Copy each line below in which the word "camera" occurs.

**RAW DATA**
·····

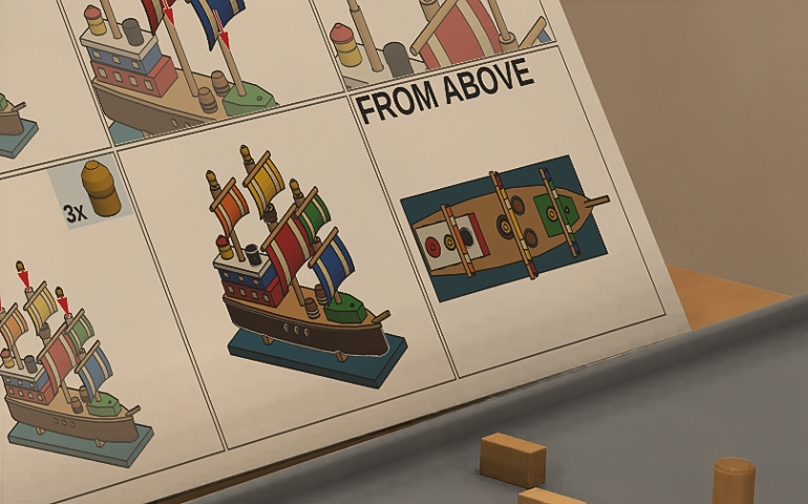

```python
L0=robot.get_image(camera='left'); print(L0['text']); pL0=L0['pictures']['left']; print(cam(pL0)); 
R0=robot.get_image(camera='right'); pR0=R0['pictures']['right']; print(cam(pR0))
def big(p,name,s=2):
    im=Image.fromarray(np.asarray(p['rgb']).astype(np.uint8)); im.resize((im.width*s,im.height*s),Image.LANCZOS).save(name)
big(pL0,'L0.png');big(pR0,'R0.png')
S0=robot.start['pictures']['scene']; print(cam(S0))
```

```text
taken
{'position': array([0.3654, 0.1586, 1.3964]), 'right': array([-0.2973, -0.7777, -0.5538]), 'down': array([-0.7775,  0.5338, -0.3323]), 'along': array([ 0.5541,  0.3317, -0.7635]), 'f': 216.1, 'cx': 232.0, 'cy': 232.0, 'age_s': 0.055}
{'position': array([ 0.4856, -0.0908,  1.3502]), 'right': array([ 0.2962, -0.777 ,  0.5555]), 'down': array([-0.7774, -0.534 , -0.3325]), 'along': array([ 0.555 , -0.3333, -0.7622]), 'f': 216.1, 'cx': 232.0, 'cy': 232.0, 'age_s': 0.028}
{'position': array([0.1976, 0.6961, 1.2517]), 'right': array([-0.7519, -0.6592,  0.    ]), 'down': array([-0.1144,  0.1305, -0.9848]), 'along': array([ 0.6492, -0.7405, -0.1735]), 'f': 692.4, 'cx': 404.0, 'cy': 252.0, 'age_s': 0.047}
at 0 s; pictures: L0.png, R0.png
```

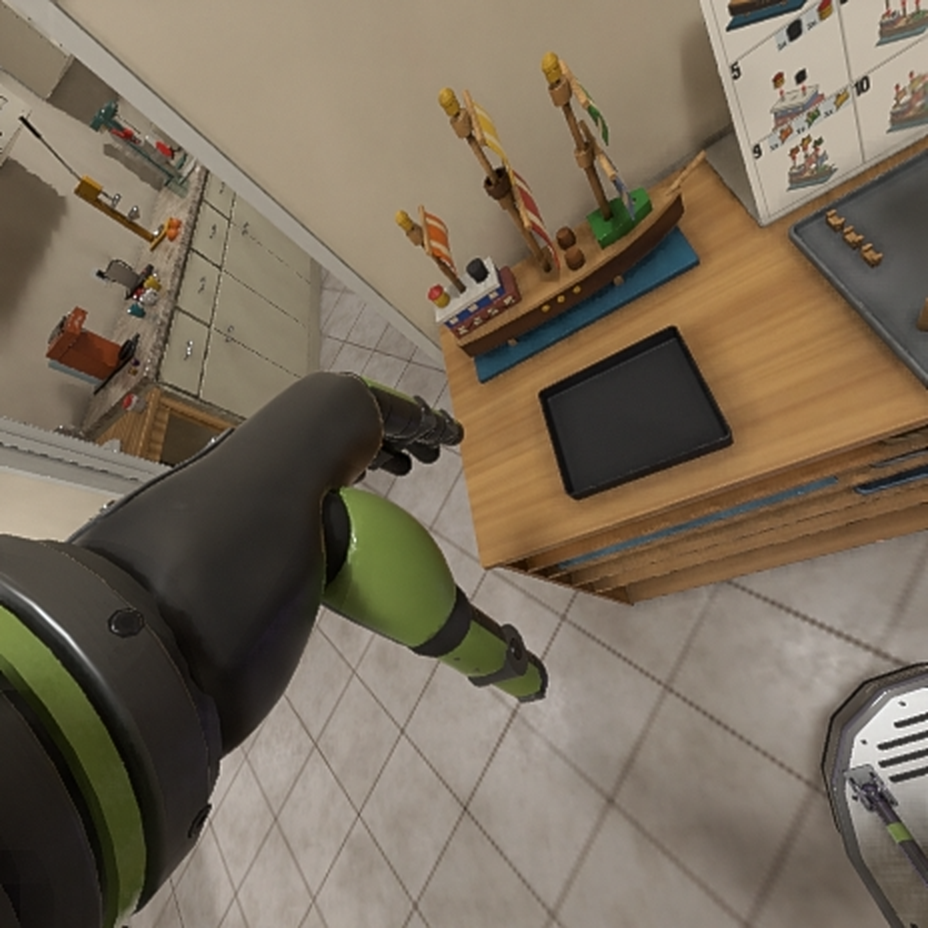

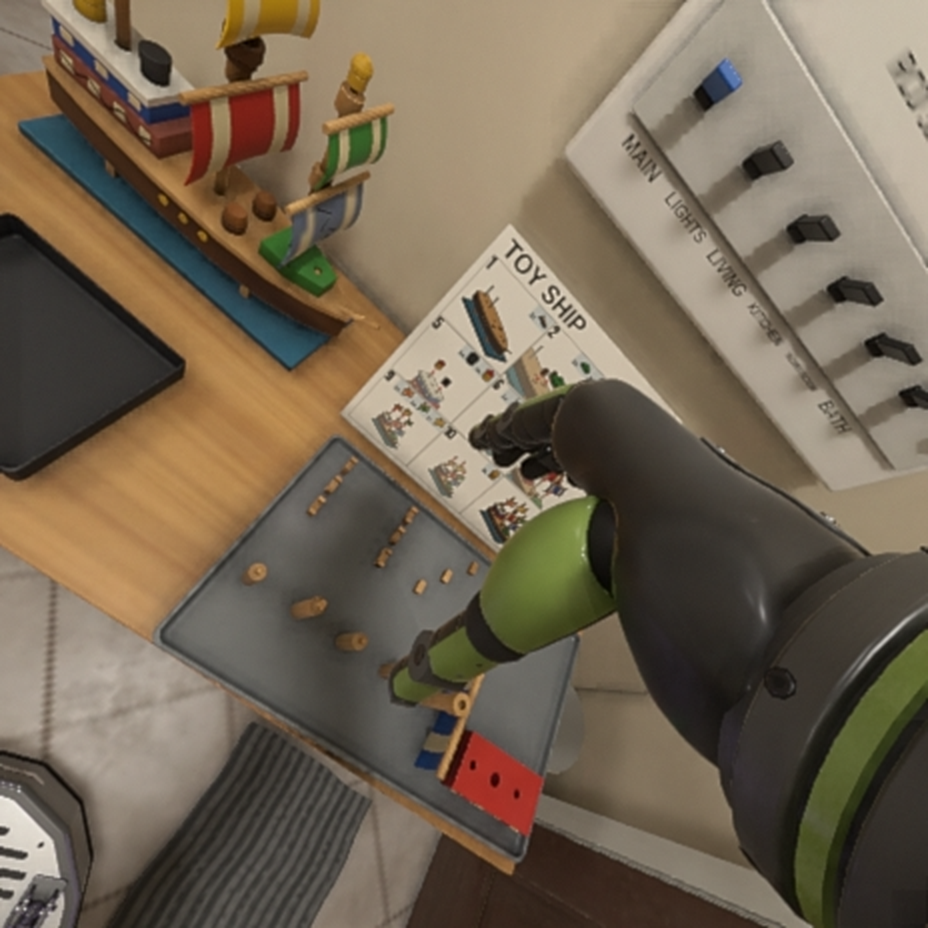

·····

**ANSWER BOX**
L0=robot.get_image(camera='left'); print(L0['text']); pL0=L0['pictures']['left']; print(cam(pL0)); 
R0=robot.get_image(camera='right'); pR0=R0['pictures']['right']; print(cam(pR0))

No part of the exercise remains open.